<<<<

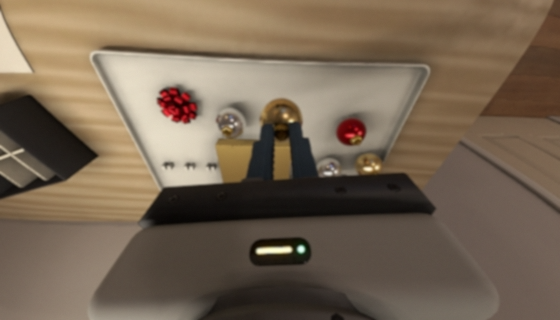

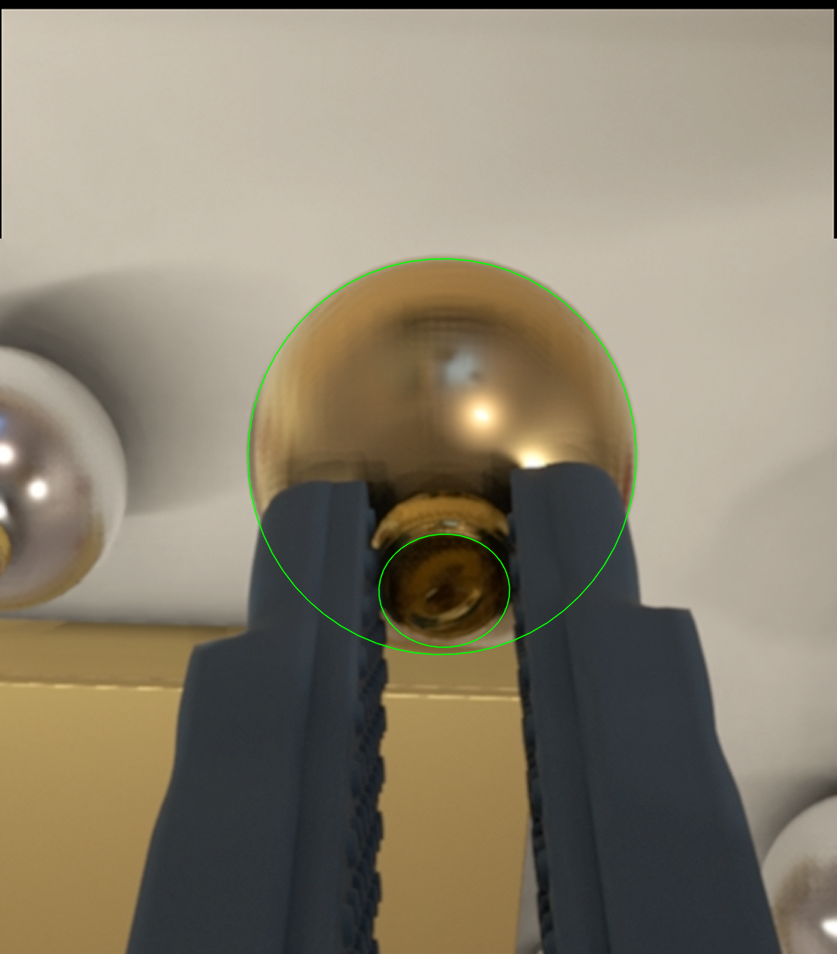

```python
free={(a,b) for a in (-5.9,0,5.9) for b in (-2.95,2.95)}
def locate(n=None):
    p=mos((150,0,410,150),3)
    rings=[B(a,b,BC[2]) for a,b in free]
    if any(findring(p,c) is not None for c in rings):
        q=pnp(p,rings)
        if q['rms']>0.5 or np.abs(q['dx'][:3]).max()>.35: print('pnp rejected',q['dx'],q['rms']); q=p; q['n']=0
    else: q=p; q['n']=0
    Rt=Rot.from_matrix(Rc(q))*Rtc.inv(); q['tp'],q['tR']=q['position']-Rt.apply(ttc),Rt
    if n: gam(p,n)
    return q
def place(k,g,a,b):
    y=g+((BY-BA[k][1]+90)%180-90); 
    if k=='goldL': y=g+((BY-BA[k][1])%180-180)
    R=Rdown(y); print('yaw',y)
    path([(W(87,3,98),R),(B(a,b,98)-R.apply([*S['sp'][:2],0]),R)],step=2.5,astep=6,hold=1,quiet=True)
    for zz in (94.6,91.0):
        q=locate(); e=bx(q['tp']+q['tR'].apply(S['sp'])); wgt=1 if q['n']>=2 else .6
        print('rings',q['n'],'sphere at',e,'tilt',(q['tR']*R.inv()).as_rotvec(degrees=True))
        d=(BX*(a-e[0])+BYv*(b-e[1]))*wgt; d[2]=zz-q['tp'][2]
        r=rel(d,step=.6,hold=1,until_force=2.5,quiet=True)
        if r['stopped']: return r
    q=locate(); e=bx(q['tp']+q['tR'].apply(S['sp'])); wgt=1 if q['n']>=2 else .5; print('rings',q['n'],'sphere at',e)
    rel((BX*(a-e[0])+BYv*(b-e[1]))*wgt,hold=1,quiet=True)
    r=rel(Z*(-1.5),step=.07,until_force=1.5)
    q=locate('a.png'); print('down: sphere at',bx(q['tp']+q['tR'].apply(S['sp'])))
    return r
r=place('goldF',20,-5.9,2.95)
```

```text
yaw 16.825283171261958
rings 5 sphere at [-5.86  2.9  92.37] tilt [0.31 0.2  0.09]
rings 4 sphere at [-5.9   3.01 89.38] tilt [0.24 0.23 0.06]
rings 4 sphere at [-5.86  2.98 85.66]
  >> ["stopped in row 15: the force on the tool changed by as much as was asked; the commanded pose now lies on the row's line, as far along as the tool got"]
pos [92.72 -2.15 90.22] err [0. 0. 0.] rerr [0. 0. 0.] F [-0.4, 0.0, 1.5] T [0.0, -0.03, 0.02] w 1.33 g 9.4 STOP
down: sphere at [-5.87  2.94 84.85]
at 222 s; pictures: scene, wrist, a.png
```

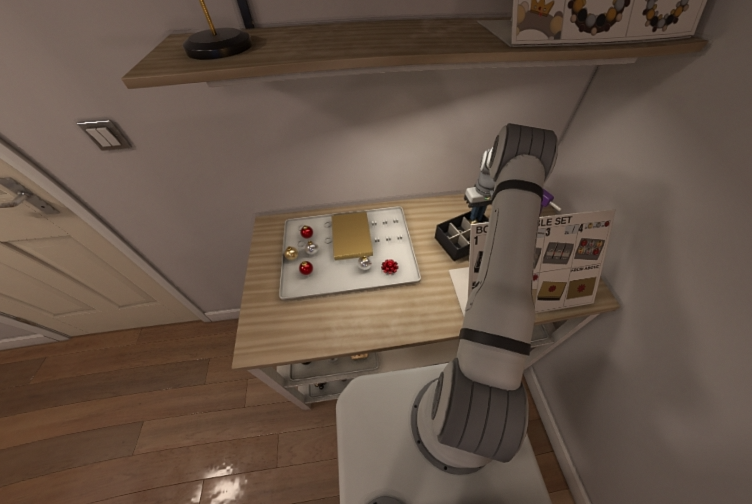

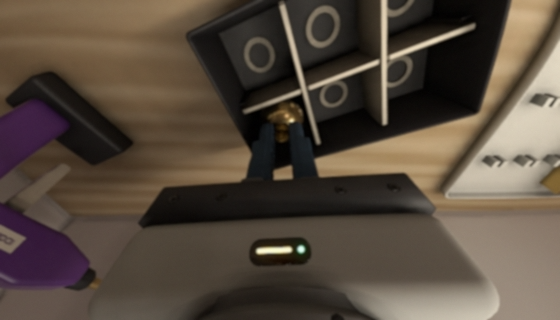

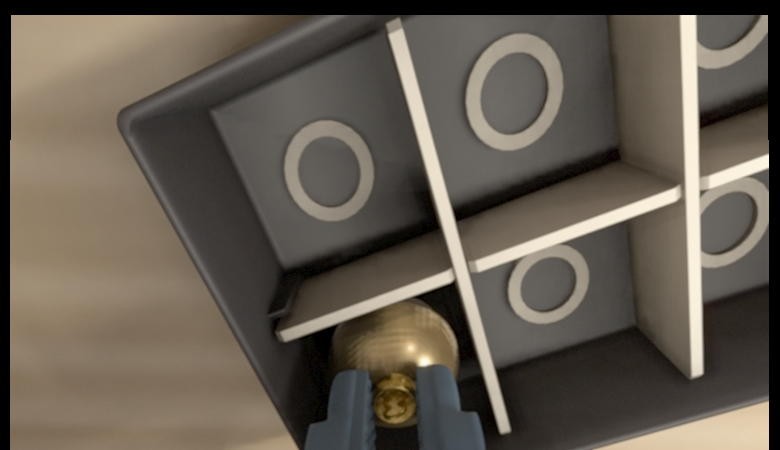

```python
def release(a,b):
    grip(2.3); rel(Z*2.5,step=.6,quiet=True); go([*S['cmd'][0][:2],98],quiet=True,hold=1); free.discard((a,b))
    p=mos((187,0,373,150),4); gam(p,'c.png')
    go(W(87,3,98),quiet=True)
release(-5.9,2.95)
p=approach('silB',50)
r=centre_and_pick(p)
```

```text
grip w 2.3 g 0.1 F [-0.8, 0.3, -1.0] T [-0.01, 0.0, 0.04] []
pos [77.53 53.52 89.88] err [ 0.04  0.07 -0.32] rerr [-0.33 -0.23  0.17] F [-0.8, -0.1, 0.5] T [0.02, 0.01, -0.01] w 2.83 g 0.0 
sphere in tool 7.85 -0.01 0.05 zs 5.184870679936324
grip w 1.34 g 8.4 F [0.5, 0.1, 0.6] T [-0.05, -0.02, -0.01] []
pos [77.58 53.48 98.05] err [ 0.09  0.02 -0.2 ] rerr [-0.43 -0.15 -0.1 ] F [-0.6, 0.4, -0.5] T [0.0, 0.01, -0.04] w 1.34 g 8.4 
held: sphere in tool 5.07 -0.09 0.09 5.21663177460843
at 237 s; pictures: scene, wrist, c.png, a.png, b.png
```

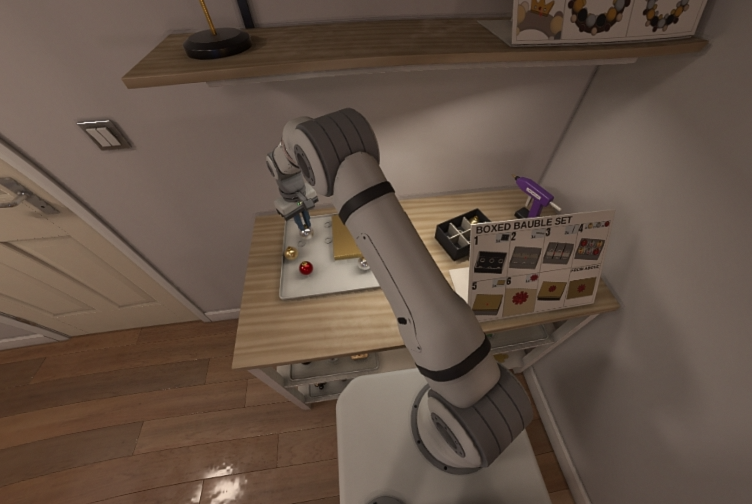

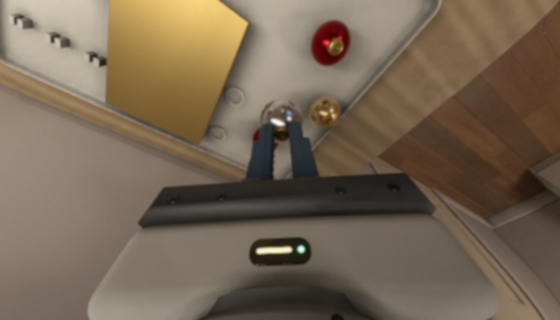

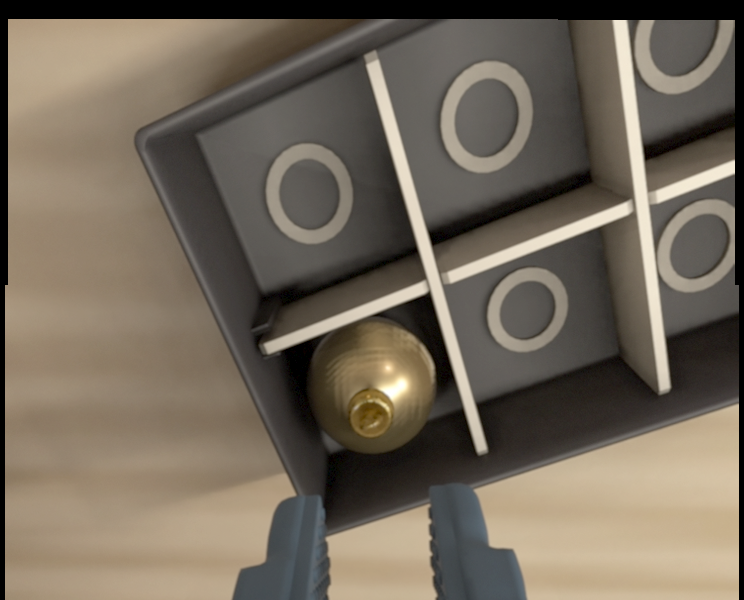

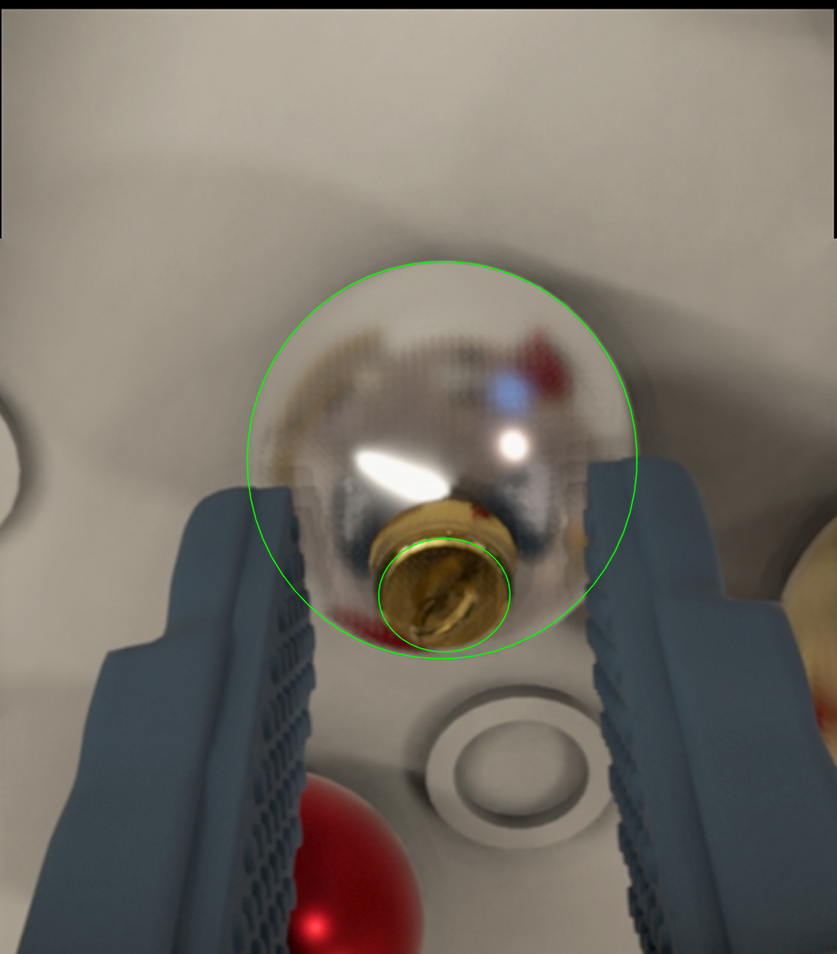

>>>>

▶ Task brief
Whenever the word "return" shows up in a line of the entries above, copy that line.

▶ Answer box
    return q
        if r['stopped']: return r
    return r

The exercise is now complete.